Our testing process for QLC partitions a drive section equal to 1% of the drive capacity to simulate how the drive might respond to application workloads. This is different than full entropy tests which use 100% of the drive and take them into a steady state. As a result, these figures will reflect higher-sustained write speeds.
Profiles:
- 4K Random Read: 100% Read, 128 threads, 0-120% iorate
- 4K Random Write: 100% Write, 64 threads, 0-120% iorate
- 64K Sequential Read: 100% Read, 16 threads, 0-120% iorate
- 64K Sequential Write: 100% Write, 8 threads, 0-120% iorate
For random 4K read, the Corsair MP400 showed consistent performance with a solid peak score of 364,345 IOPS at a latency of 350.2µs, narrowly behind the Crucial P1 at the end.

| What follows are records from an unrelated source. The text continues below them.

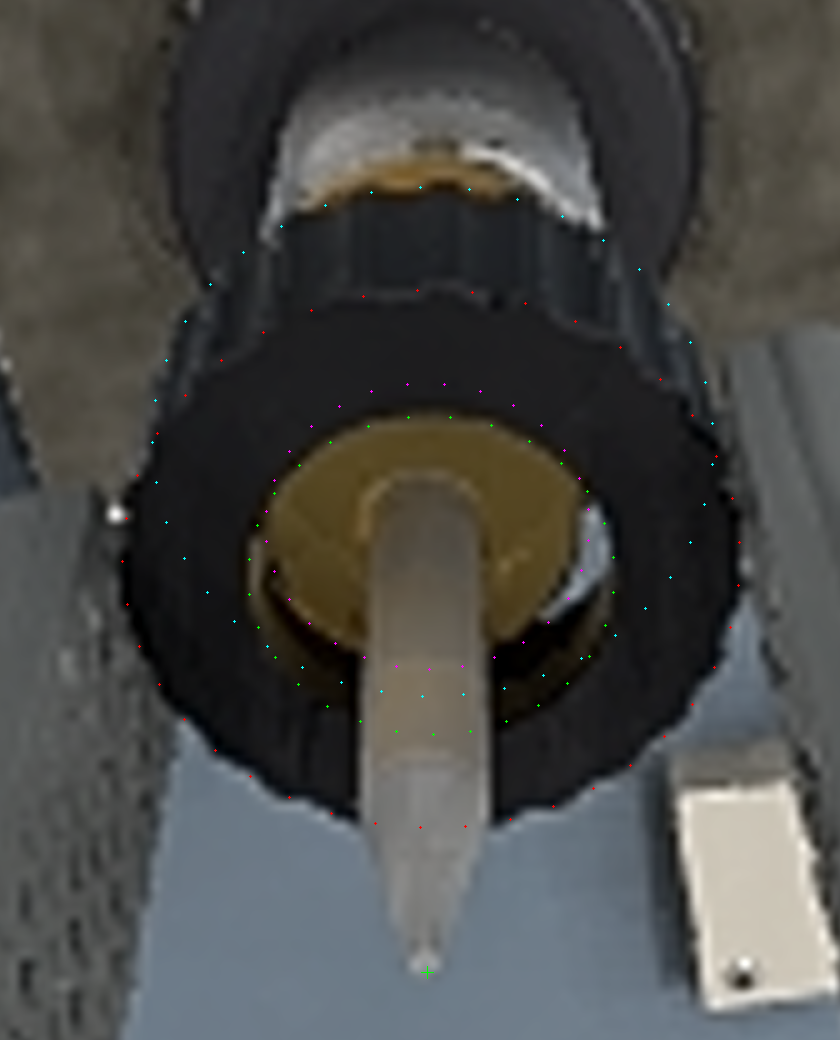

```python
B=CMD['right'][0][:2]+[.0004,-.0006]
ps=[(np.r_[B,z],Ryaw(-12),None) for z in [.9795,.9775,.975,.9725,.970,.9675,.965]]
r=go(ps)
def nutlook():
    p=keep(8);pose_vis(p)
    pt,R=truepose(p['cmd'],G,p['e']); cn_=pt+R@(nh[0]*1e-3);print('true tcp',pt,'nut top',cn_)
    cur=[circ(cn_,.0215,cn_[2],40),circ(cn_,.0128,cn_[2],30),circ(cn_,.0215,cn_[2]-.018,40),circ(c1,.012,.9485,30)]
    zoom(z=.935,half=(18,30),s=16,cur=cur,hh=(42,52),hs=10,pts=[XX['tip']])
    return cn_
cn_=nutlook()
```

Moving on to random 4K write, the MP400 showed a peak score of 296,163 IOPS with a latency of 426.4µs for first place.
The MP400 showed impressive numbers when switching over to sequential 64K read, with a peak performance of 47,192 IOPS (or 2.95GB/s) at a latency of 677µs.

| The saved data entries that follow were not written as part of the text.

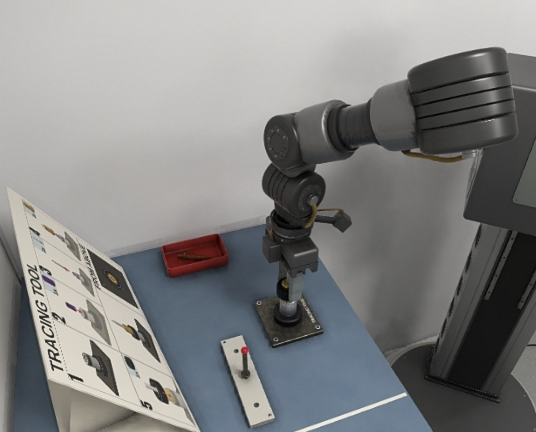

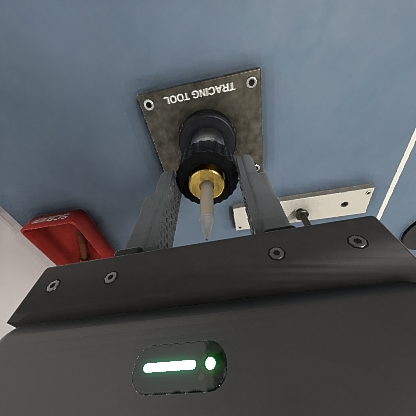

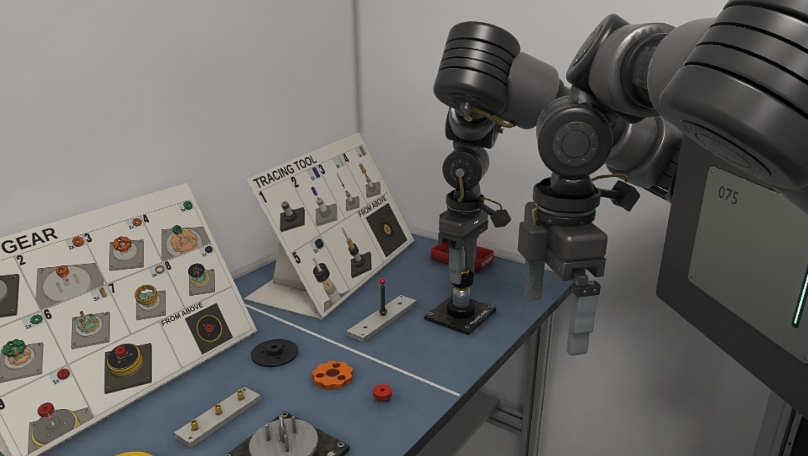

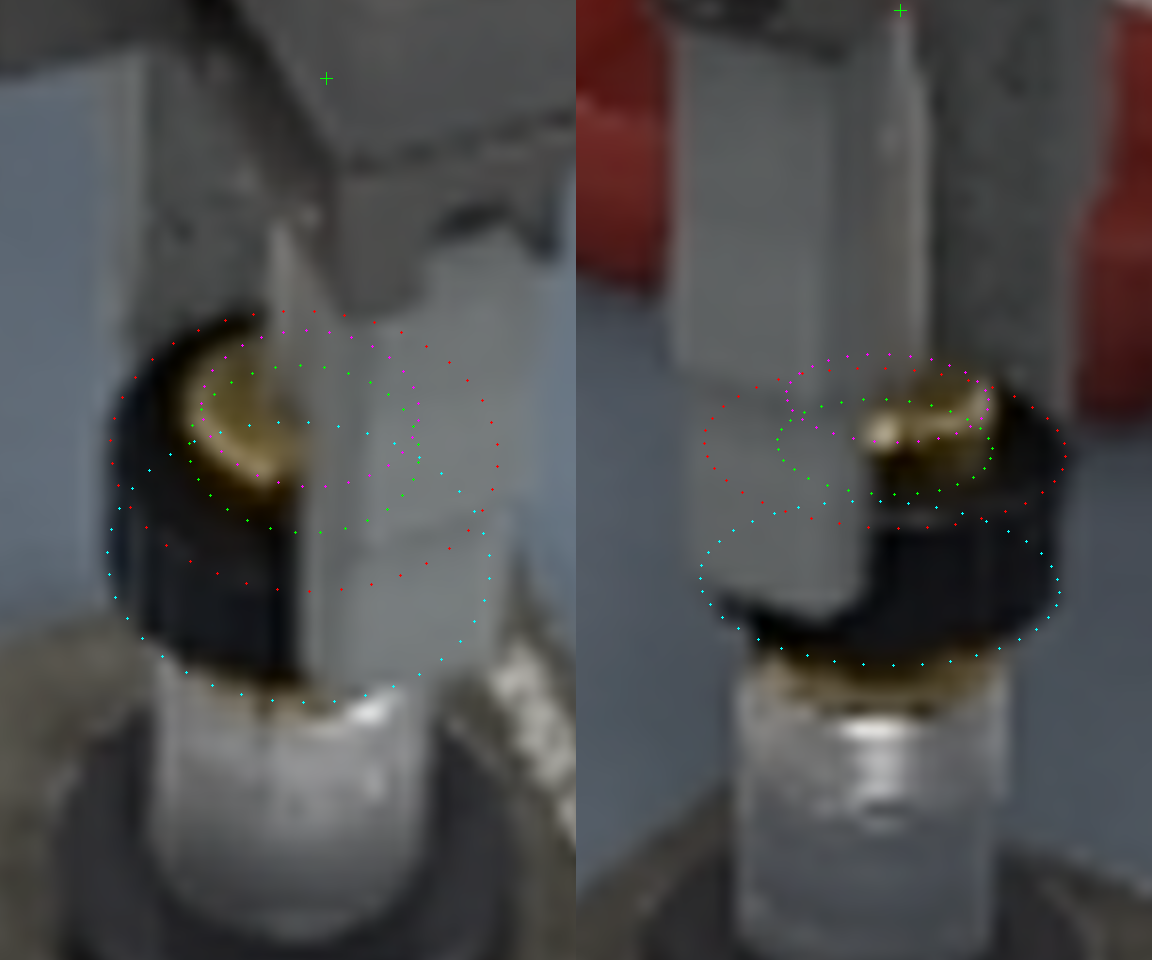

In the sequential 64K test, the MP400 peaked at 45,829 IOPS (or 2.86GB/s) at a latency of 343ms, though it showed a noticeable drop in performance at the end.
Next, we looked at our VDI benchmarks, which are designed to tax the drives even further. These tests include Boot, Initial Login, and Monday Login. Looking at the Boot test, the Corsair MP400 showed mid-range performance, peaking at 88,750 IOPS with a latency of 352.9µs before experiencing a spike in IOPS at the end (though still leaps and bounds better than the other drives).
VDI Initial Login, the MP400 suffered some serious performance spikes towards the end of the test, peaking at 38,105 IOPS with a latency of 783.7µs.
Finally, VDI Monday Login saw the MP400 with a peak score of 21,847 IOPS and a latency of 729.5µs.
Conclusion
The next generation of PCIe is here, but that doesn’t stop companies from bringing quality (and still higher-in-demand) Gen3 drives to the market. The MP400 is no exception, as Corsair has created a solid PCIe 3.0 NVMe SSD that is a great choice for those looking to both upgrade and add to their current system.
Its range of high-capacity models (including a massive 8TB) also allows this QLC-based SSD to fit a variety of budgets, though that means users who need smaller capacities will have to look elsewhere since 1TB is as low as it goes. Nonetheless, the MP400 is a speedy drive that features up to 400TBW, 1,800,000 MTBF, AES 256-bit Encryption, and an average of 5.5W for active power consumption.
As for the specifics of its performance during our tests, the MP400 showed very good results. Highlights included: 364,345 IOPS in 4K read, 296,163 IOPS in 4K write, 2.95GB/s in 64K read, and 2.86MB/s in 64K write. In our VDI Clone, we saw 88,750 IOPS in boot, 38,105 IOPS in initial login, and 21,847 IOP in Monday login. It also recorded 9ms in our SQL tests, making it the first QLC drive to handle the test/dev SQL Server workload without skyrocketing latency.
Ultimately, the biggest advantage of the MP400 is its application flexibility due to its wide range of high-capacity models. From consumers looking for an affordable, performance-driven drive to run on their operation system, to professionals who need a massive (yet pricey) capacity point for their workstation, the MP400 has them covered.
As far as its price tag goes, there’s a lot to like here as well. The 1TB and 2TB capacities go for $120 and $255, respectively, which is only about $15/$30 dollars more than the much slower (and much older) Crucial P1 QLC-based SSD. The Intel SSD is priced similarly as well, which the MP400 also handily beat in most of our tests. Coupling all this with its comprehensive 5-year warranty makes the MP400 a great release by Corsair.